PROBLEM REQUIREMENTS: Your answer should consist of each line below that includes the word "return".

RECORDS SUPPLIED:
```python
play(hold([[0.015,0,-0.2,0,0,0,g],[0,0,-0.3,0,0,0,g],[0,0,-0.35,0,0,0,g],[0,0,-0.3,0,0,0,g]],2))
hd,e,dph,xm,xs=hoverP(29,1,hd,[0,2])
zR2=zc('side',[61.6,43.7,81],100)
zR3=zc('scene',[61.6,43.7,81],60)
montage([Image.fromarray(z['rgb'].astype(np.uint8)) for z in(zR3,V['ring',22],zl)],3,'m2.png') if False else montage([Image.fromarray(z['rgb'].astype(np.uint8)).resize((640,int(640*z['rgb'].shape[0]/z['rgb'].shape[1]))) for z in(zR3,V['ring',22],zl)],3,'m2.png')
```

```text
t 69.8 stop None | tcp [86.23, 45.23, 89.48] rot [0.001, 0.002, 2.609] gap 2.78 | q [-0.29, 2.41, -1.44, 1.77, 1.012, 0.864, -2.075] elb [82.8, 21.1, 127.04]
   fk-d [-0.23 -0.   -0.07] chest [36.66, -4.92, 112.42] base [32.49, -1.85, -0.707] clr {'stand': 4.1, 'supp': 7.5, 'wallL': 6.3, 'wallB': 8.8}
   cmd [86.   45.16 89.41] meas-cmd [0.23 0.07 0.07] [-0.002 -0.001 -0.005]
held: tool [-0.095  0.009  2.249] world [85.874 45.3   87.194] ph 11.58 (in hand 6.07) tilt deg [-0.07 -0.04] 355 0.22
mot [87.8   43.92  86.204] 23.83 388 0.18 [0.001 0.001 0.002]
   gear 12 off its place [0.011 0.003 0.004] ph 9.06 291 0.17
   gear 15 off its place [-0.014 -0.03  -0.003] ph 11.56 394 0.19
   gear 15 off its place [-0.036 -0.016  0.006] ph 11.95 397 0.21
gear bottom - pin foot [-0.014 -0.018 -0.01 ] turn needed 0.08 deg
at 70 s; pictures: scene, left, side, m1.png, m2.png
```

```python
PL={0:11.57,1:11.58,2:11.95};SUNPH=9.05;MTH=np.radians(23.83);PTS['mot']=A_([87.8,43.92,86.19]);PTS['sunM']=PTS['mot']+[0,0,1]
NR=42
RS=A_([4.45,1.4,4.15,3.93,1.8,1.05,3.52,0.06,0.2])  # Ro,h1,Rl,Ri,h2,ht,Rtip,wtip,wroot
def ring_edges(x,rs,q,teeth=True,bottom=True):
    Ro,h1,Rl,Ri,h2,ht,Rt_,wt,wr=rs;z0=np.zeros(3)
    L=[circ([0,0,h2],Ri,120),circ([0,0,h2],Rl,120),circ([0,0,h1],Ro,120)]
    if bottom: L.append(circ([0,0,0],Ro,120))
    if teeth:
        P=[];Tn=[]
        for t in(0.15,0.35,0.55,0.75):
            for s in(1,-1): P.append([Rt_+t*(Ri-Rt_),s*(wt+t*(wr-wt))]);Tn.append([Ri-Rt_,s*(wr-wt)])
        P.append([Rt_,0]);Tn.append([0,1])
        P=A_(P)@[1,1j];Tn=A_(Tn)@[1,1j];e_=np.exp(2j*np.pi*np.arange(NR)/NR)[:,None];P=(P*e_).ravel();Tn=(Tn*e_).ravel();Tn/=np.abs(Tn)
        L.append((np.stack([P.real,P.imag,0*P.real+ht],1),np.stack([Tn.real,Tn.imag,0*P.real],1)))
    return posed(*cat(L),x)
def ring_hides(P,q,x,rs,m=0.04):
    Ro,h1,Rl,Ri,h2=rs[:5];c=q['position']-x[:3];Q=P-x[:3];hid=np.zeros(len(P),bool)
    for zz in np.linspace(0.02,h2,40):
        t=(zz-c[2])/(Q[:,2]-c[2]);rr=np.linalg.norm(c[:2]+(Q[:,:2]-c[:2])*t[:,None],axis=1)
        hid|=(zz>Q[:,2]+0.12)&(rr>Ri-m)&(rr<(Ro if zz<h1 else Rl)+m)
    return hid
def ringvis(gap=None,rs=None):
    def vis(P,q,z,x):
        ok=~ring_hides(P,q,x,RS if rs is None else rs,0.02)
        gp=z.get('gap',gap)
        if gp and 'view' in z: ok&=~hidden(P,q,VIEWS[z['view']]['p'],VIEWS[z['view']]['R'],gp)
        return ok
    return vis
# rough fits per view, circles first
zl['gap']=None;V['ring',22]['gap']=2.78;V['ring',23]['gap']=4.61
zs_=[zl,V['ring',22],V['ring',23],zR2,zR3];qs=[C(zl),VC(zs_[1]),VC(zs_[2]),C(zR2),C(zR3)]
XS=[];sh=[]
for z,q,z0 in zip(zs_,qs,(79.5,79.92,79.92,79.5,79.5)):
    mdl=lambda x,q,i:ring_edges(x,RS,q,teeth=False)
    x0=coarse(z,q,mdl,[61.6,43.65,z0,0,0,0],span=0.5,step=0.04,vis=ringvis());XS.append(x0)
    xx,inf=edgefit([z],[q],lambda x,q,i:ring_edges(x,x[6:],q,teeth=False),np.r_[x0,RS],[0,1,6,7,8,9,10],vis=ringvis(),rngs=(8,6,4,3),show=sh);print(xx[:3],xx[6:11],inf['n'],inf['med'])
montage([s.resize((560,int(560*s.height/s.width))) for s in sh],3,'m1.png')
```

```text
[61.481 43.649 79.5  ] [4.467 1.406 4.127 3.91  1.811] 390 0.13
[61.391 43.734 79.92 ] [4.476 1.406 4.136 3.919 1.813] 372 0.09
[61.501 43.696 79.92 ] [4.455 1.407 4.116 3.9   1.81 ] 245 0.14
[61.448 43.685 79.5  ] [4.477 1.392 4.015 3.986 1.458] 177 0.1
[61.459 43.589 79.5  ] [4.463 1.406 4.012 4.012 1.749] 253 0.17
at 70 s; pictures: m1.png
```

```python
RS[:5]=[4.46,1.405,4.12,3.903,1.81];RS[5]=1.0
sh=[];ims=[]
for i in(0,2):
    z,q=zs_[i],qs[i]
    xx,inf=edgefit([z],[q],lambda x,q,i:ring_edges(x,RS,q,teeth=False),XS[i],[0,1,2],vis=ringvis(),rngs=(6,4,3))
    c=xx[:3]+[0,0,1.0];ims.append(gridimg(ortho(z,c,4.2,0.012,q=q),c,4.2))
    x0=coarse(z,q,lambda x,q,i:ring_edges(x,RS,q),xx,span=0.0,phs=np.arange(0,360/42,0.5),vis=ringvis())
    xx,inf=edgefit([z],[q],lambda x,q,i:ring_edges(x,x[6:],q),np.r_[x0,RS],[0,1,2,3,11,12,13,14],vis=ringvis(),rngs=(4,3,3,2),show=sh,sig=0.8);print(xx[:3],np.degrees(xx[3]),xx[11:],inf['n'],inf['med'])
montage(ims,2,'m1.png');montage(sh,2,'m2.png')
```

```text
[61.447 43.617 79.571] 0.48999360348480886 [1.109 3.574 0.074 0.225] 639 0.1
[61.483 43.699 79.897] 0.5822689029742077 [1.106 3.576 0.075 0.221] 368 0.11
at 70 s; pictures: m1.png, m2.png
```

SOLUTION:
    return posed(*cat(L),x)
    return hid
        return ok
    return vis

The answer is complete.